JAKARTA — PT Astra International Tbk (ASII) has announced plans to allocate approximately Rp8 trillion for a share buyback program over the next 12 months. This significant capital move is part of the conglomerate’s broader strategy to optimize capital allocation as it repositions its business focus.
Astra’s President Director, Rudy, stated that the buyback initiative is a strategic step aimed at enhancing shareholder value. “Astra plans to allocate around Rp8 trillion for a share buyback program over the course of 12 months,” Rudy explained in an official statement on Monday, May 25, 2026.
Strategic Shift Ahead of 70th Anniversary
The buyback announcement coincides with a major strategic pivot as Astra approaches its 70th anniversary. The Indonesian conglomerate has decided to concentrate its resources and focus on three core business pillars that have historically been its primary growth engines. These three sectors—automotive, financial services, and heavy equipment & mining solutions—currently contribute approximately 90% of the group’s total net profit.

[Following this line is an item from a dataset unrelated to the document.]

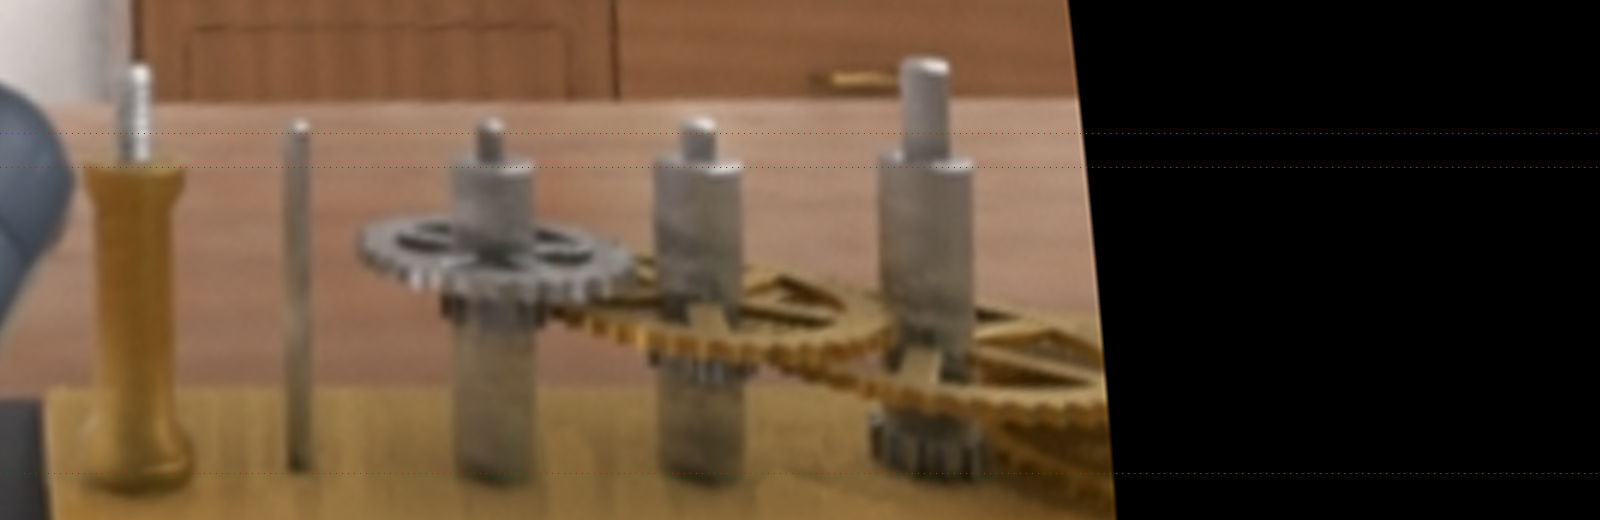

This new direction follows a comprehensive strategic review conducted by the company. While Rudy acknowledged that business diversification has historically added significant value to Astra, he emphasized that the evolving market dynamics require a sharper focus on the group’s core portfolio.

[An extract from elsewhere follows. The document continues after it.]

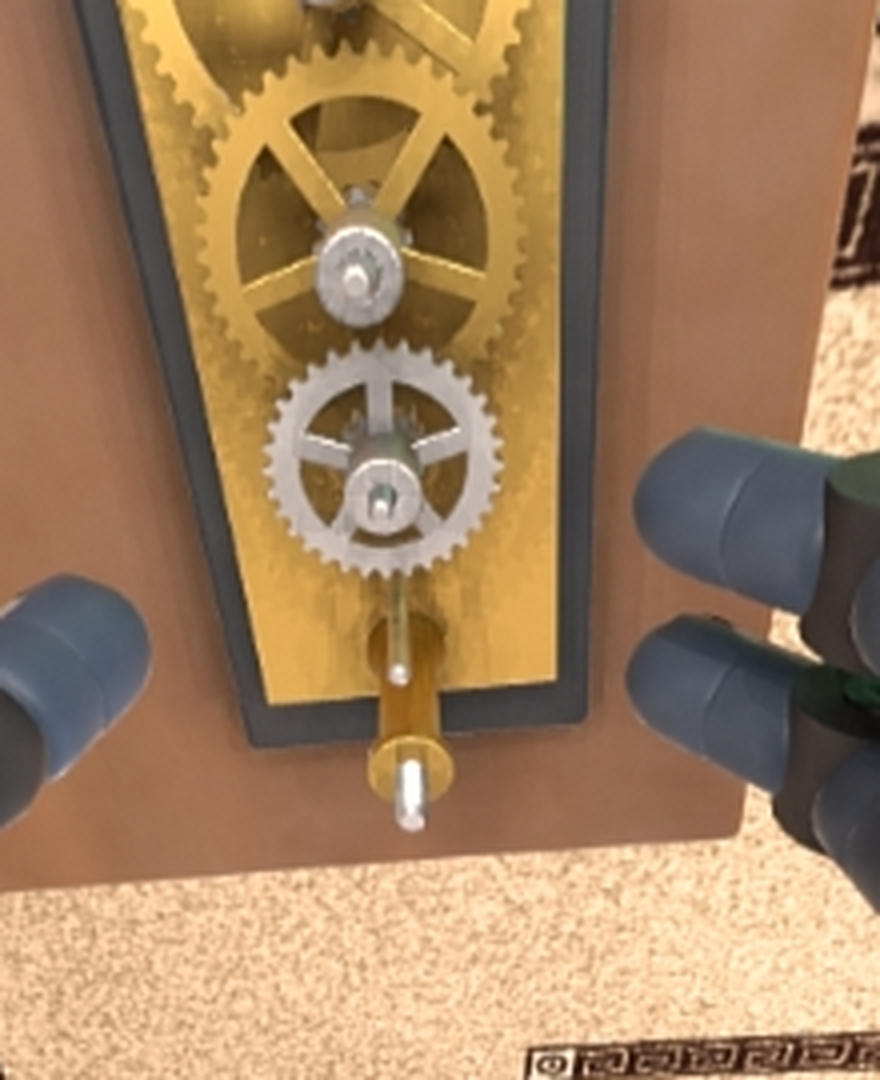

“Astra is repositioning its strategy by focusing on our primary business portfolios that have consistently shown strong performance. This includes automotive, financial services, and heavy equipment & mining solutions,” Rudy said. He added that this approach is expected to improve the quality of the company’s portfolio and increase capital efficiency, ultimately driving future profit growth.
Optimizing the Ecosystem
Under this refined strategy, Astra aims to optimize the entire automotive ecosystem it has built over decades, spanning from new and used vehicle markets to spare parts and comprehensive after-sales services.
In the financial services sector, ASII will bolster its integrated financing offerings for both retail and corporate segments by leveraging the group’s internal ecosystem. Meanwhile, in the heavy equipment and mining solutions line, Astra intends to strengthen its mining supply chain while eyeing new growth opportunities through commodity diversification.
Selective Growth and Capital Discipline
For sectors outside these three core pillars, Astra will adopt a more selective development strategy. This will prioritize alignment with the group’s capabilities and the formation of strategic partnerships with external parties.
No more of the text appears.